Crítica do
Segundo Caderno de O Globo (6/1/2016)
Crítica/ “O livro
dos monstros guardados”
Quadro vivo de distúrbios inconfessáveis |
Rafael Primot desvenda em diferentes registros
dramáticos, uma escala de inconfessáveis distúrbios, pequenas perversidades e doentias
percepções. Mania de limpeza derrubada pela traição sem assepsia, se mistura a
sexualidade distendida ao limite da transgressão, enquanto menina pressente a complexidade
da vida adulta e menino é atraído pelo mistério dos solitários. A obsessão por
atropelar cães vadios se assemelha a de quem escolhe viver confinado em um
sanatório, e o serviço de ajuda psicológica por telefone se transforma em
atendimento, perigosamente, direto. São comportamentos no desvio do padrão que
arranham o bizarro e convivem com a crueldade, compondo quadro que ressalta as
dissonâncias, mais do que fundamenta as atitudes e permite a composição de
painel social.
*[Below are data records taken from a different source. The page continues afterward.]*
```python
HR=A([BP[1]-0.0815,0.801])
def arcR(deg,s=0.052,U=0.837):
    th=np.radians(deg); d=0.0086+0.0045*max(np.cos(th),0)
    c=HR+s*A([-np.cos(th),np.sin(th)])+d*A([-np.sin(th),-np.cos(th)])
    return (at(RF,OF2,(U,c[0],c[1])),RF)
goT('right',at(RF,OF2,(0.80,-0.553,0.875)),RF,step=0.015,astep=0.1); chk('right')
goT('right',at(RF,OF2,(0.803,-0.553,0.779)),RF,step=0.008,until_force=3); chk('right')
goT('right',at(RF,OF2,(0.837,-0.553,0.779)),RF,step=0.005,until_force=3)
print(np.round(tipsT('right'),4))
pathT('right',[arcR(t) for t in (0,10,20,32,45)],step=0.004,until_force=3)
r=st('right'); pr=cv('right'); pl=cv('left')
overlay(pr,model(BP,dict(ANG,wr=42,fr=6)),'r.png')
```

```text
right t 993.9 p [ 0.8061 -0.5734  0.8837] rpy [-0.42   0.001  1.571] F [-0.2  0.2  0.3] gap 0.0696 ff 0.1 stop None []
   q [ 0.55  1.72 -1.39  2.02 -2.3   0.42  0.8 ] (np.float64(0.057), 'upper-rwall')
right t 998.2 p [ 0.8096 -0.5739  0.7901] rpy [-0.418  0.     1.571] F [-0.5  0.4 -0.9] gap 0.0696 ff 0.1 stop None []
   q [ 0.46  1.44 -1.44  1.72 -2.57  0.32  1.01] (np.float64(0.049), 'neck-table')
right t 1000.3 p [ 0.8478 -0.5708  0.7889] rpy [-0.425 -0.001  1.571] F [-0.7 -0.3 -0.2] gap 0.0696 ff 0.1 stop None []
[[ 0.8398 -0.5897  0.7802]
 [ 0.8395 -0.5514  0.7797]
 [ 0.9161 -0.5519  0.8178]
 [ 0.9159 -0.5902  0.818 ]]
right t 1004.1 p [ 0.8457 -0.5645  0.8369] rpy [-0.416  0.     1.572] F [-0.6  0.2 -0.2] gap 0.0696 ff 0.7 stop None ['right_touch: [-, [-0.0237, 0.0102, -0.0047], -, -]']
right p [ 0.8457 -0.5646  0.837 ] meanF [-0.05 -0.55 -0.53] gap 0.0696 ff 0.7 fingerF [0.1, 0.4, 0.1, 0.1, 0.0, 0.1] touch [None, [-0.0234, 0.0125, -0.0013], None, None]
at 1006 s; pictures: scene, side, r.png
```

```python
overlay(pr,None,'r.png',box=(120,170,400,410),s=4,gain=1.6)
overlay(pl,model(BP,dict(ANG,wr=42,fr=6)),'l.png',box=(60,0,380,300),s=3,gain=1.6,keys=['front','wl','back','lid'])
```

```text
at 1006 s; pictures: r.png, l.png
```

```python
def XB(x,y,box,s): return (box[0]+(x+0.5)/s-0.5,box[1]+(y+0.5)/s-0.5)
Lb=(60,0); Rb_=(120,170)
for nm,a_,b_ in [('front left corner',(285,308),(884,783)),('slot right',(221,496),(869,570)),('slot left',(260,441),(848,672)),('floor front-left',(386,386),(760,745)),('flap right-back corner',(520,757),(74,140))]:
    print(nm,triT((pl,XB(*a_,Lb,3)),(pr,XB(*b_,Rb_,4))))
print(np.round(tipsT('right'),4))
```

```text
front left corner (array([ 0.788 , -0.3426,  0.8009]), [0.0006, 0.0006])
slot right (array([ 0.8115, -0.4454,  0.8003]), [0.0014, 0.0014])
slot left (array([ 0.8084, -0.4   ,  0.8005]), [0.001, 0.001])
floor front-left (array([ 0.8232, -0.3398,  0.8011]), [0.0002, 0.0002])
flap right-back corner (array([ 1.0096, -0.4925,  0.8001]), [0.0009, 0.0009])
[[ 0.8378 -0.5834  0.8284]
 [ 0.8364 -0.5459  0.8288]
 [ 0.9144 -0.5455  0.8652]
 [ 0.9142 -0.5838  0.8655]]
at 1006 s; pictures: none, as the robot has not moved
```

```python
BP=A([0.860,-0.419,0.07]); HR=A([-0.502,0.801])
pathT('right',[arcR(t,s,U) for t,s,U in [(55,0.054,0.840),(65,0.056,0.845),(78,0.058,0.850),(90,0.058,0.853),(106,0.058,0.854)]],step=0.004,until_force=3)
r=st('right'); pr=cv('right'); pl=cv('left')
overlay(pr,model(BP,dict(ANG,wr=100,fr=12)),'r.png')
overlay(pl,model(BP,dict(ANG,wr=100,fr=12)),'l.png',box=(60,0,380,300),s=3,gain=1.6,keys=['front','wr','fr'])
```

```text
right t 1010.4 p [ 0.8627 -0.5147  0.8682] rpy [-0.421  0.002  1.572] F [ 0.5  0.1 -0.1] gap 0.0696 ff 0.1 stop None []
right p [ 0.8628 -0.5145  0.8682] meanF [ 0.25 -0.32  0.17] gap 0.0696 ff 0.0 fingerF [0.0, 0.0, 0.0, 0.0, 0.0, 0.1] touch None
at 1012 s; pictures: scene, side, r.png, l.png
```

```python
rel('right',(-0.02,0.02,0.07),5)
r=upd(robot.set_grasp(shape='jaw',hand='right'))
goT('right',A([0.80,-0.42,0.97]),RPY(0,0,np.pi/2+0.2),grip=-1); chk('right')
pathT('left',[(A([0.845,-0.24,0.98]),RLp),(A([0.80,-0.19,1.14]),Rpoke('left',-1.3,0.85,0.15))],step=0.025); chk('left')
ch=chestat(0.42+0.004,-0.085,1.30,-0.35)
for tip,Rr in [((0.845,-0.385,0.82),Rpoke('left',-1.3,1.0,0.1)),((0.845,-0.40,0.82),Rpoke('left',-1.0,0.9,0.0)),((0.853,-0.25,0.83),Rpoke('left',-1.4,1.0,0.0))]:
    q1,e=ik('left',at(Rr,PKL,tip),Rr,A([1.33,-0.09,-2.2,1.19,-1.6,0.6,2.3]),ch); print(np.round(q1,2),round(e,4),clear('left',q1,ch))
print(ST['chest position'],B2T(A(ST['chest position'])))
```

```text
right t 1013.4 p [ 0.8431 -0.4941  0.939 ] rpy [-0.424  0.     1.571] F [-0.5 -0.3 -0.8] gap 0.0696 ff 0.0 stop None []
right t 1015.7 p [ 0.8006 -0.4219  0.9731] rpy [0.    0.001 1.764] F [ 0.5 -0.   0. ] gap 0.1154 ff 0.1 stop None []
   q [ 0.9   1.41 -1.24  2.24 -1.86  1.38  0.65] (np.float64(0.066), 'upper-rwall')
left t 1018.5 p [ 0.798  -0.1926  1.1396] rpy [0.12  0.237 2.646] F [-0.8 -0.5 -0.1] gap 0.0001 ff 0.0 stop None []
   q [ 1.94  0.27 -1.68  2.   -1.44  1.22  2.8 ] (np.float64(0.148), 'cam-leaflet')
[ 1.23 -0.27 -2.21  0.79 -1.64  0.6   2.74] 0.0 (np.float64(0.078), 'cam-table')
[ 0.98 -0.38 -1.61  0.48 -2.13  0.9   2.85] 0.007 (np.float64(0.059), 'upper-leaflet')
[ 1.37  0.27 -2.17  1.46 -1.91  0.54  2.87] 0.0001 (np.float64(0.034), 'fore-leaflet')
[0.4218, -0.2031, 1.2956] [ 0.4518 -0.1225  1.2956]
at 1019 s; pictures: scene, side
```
Tratados como casos, ganham destaque na medida da sua estranheza,
levada ao ponto da curiosidade. Primot trata cada uma das histórias como
monólogos que procuram manter atmosfera intrigante em aparente desconexão entre
elas. O autor distribui, com alternâncias da tensão expositiva, a incógnita que
cada monólogo propõe ao longo de narrativa restrita às suas singularidades e impressões
invulgares. “O livro dos monstros guardados” é um texto com melhor acomodação
ao literário do que sensível à maleabilidade
cênica, o que estabelece algumas limitações ao diretor. Os sete monólogos se
entrecruzam pela continuidade fracionada da histórias, deixando os atores todo
o tempo no palco, numa ciranda estática de palavras frontais. A dupla de
diretores, Rafael Primot e João Fonseca, não escapou desse confinamento formal,
restringida pela particularidade da fala direta e a necessidade de criar exibição
de peculiaridades. Na medida do desafio, saem-se bem, dinamizando a
continuidade narrativa e assegurando aos atores a possibilidade de manter o ritmo
da interpretações. A cenografia simplificada de Nello Marrese recorre a
plaquinhas que identificam o nome e o espaço dos personagens, em evidente
demonstração das dificuldades da dramaturgia cênica na transposição do texto. O
elenco, para além das atuações individuais, enfrentam com viva presença as
zonas silenciosas que antecedem às suas intervenções. Laila Zaid confere ar
tragicômico à voluntária do Centro de Ajuda à Vida que se faz justiceira nas
suas atitudes individuais. Carolina Pismel, com voz e corpo infantilizados,
investe na ingenuidade dúbia da menina que descobre em si as manipulações dos
adultos. Eron Cordeiro compõe com alguma ironia o empregado da videolocadora
que, por tédio e estresse, mata cachorros. Rafael Primot reforça, fisicamente,
a insanidade de quem prefere o confinamento à loucura exterior. Leandro Maciel,
empresta o seu tipo, ao homem que se entrega a variadas práticas sexuais.
Guilherme Gonzalez está menos à vontade no menino que luta contra problemas na
bexiga. Jefferson Schroeder desenha com precisão corporal o homem que persegue
a limpeza até sucumbir à revelação da sujeira.